Researchers detected 31 APIs in rivers in 8 out of England's 10 national parks in 2022, with the most common being cetirizine, metformin and fexofenadine.
Wastewater pipe in UK river

Active pharmaceutical ingredients (APIs) were found to be present in 52 out of 54 river sites across ten national parks in England, according to research published in Environmental Toxicology and Chemistry.

Results of the study, published on 13 August 2024, revealed that APIs were present in rivers in eight out of England’s ten national parks in two sampling seasons in 2022.

A total of 31 APIs were detected, with the most common being cetirizine, metformin and fexofenadine.

Metformin, caffeine and paracetamol showed the highest mean concentrations.

Researchers examined 54 sites in 37 rivers across Dartmoor, Exmoor, Lake District, New Forest, North York Moors, Northumberland, Peak District, South Downs, the Broads and the Yorkshire Dales.

They used The Rivers Trust Sewage Map to select sites that were upstream and downstream of wastewater inputs.

Samples were collected from the sites in winter — between 14 February and 1 March — and summer — between 1 and 18 August — of 2022.

APIs were detected in at least one of the two sampling seasons at all of the sites monitored in each national park, except from the Lake District and Yorkshire Dales.

“While total API concentrations were generally lower than seen previously in UK cities, locations in the Peak District and Exmoor had higher concentrations than most city rivers,” the authors said.

They noted that 14 locations had “concentrations of either amitriptyline, carbamazepine, clarithromycin, diltiazem, metformin, paracetamol, or propranolol above levels of concern for fish, invertebrates, and algae or for selection for antimicrobial resistance”.

“Therefore, API pollution of the English national parks appears to pose risks to ecological health and potentially human health through recreational water use.

“Given that these parks are biodiversity hotspots with protected ecosystems, there is an urgent need for improved monitoring and management of pharmaceutical pollution and pollution more generally not only in national parks in England but also in similar environments across the world,” they added.

Researchers revealed in 2022 that more than a quarter of water samples taken from 258 rivers across the world contained “potentially harmful concentrations” of APIs.

They found that carbamazepine, metformin and caffeine were the most frequently detected APIs, having been detected at more than half of the sites tested and also raised concerns about antimicrobial resistance (AMR).
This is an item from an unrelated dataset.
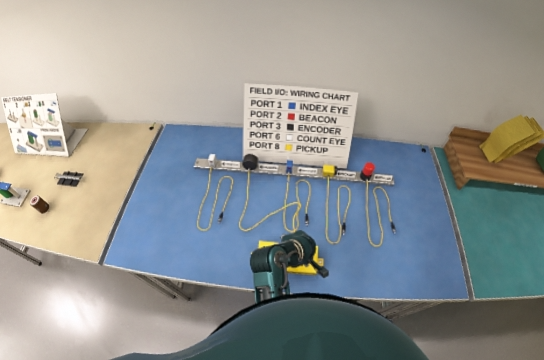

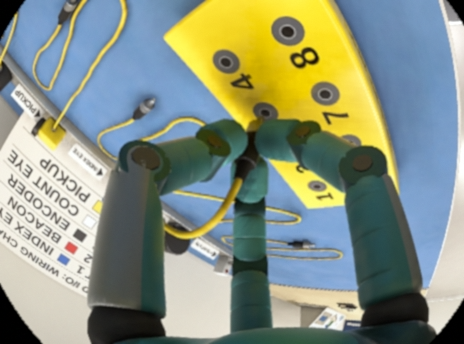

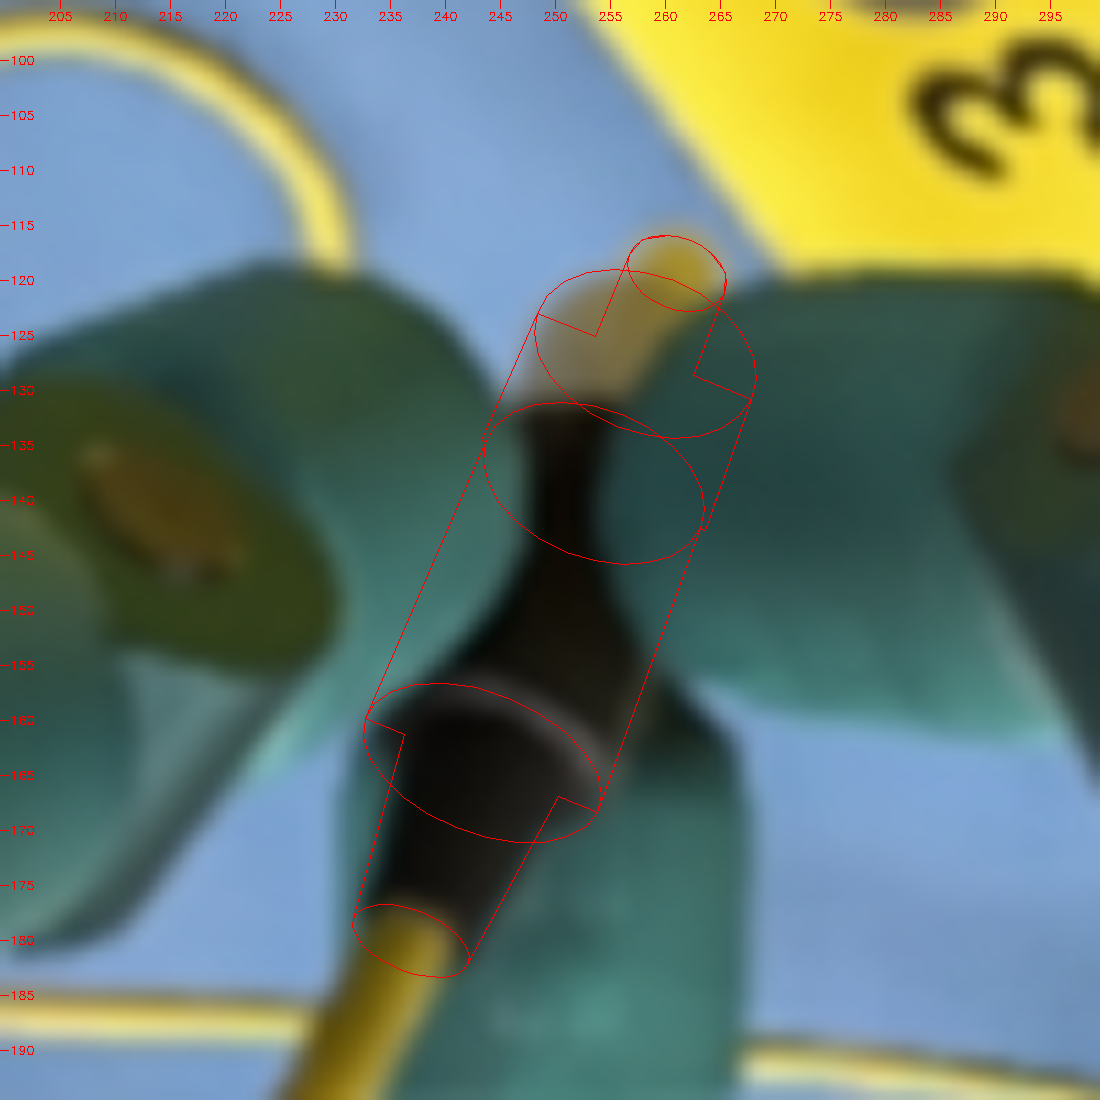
AMR is a growing concern, with the World Health Organization estimating that bacterial AMR was “directly responsible for 1.27 million global deaths in 2019 and contributed to 4.95 million deaths”.

Commenting on the study, Andrew Singer, principal scientist at the UK Centre for Ecology and Hydrology, told The Pharmaceutical Journal: “API pollution is ubiquitous not only nationally but internationally, and our parks are just one more of the places you can find them.

“This study points out that parks are unique in that they have huge seasonal shifts in wastewater load — ramping up many-fold in the summer.

“As we are finding out, the infrastructure to carry and treat sewage falls well short of what’s needed across the UK, so it isn’t surprising that our parks are also suffering,” he added.

“What makes the parks even more interesting as a case study is that they are often at the headwaters of rivers and thus have very little sewage dilution after treatment (assuming there was treatment and not raw sewage discharged from storm overflows).

He added that negative effects from sewage and the chemicals within it would have “maximum impact in such stretches of river”, creating a problem “as AMR is ubiquitous within our sewage, representing a human health risk to anyone using sewage-impacted rivers”.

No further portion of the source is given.